UN claiming confirmation that SAA did the chemical attack back in April

  1. The weather conditions at 6.45 a.m. of 4 April were ideal for delivering a chemical weapon. Data based on historical weather forecasts indicates that the wind speed was just over three kilometres per hour from the southeast, that there was no rain and practically no cloud cover, and that the temperature was around 13 degree Celsius. The OPCW FFM, in the absence of actual weather data recorded for Khan Shaykhun and instead relying on actual weather data recorded at three other locations in the area, concluded that the wind speed was low with uncertain direction, most likely coming from somewhere between the south and east. All available data indicates stable atmospheric conditions without significant turbulence. Under such conditions, the agent cloud would have drifted slowly downhill following the terrain features at the location (roads and open spaces), in a southerly and westerly direction. This is consistent with the observed locational pattern of individuals becoming affected by the agent cloud.

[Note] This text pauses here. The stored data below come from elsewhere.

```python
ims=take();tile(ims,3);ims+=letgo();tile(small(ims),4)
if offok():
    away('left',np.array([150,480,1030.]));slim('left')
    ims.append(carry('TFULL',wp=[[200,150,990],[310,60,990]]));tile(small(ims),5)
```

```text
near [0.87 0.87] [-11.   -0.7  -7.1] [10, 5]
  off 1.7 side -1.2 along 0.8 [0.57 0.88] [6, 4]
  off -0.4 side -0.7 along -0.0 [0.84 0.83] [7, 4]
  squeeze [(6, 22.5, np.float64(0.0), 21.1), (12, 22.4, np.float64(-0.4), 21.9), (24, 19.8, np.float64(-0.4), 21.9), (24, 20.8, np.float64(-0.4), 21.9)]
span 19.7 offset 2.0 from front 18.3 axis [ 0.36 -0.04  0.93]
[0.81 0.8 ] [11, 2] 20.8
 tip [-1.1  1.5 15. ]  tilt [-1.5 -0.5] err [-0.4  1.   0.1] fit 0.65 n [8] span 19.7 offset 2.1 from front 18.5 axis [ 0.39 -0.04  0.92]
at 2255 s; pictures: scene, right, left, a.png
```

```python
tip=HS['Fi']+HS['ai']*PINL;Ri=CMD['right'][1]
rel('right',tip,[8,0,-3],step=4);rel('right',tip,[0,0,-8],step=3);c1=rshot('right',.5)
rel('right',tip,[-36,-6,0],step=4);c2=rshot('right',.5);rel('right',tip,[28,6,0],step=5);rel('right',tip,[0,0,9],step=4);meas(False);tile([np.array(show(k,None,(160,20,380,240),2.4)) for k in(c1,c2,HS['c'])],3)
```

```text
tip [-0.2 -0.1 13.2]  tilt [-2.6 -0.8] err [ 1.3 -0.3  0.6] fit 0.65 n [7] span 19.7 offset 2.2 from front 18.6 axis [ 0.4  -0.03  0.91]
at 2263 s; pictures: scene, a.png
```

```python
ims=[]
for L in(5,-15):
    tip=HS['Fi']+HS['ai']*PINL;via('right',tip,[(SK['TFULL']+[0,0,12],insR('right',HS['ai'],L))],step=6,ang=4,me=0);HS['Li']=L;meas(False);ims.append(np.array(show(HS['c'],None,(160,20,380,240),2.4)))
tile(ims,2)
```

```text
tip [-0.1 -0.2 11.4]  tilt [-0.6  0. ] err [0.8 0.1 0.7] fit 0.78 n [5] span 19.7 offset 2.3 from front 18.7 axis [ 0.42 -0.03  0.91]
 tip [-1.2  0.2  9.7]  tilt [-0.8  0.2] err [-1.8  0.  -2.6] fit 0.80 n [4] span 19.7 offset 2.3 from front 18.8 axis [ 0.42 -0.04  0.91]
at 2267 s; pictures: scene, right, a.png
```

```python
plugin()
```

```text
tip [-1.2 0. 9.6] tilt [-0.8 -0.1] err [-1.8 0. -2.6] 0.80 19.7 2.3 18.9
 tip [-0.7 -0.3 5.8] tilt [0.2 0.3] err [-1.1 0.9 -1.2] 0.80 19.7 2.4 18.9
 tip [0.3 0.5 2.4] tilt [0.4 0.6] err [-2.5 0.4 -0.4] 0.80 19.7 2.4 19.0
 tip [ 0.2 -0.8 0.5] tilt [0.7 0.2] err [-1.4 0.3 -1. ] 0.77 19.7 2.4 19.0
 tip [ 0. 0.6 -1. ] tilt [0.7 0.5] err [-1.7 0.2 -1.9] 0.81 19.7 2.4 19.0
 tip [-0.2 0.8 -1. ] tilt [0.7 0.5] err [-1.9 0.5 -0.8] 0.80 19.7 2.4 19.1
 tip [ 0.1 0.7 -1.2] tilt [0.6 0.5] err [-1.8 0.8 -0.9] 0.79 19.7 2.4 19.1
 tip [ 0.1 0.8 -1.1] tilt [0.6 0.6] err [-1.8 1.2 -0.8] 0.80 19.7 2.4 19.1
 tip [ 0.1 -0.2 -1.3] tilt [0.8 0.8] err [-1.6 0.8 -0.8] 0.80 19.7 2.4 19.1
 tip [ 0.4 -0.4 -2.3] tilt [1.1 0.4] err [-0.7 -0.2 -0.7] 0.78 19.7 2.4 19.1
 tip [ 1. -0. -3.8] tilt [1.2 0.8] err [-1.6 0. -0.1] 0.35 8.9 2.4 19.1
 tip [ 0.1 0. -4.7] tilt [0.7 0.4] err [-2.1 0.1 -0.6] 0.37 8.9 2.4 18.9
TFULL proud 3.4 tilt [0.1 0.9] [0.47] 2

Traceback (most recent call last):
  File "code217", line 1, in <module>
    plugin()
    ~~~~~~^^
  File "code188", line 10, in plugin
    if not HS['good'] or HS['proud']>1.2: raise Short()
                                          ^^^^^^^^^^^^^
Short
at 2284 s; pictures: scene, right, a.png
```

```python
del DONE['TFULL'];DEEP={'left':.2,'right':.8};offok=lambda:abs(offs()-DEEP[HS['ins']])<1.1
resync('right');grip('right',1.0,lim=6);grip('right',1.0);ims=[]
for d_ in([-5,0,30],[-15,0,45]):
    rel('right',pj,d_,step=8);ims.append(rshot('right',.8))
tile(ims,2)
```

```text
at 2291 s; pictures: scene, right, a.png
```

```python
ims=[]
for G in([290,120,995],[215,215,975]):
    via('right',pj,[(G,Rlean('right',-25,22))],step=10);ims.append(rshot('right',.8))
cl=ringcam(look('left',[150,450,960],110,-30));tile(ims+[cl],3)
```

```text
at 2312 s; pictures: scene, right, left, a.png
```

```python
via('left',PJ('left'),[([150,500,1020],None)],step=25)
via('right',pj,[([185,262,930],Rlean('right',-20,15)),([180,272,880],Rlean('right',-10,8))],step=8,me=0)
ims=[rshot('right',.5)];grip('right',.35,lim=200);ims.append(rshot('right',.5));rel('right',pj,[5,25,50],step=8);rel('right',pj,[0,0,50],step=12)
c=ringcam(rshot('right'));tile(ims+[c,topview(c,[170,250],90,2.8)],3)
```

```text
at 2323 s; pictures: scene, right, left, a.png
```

  2. The chemical bomb released a cloud which spread over a distance between 300 and 600 metres from the impact point and killed at least 83 persons, including 28 children and 23 women. One interviewee said that most of those severely affected, including many who died, were within 200 meters to the south and west from the impact point of the bomb, while most of the ones less seriously injured were further away. Many of the deceased victims were buried in Khan Shaykhun.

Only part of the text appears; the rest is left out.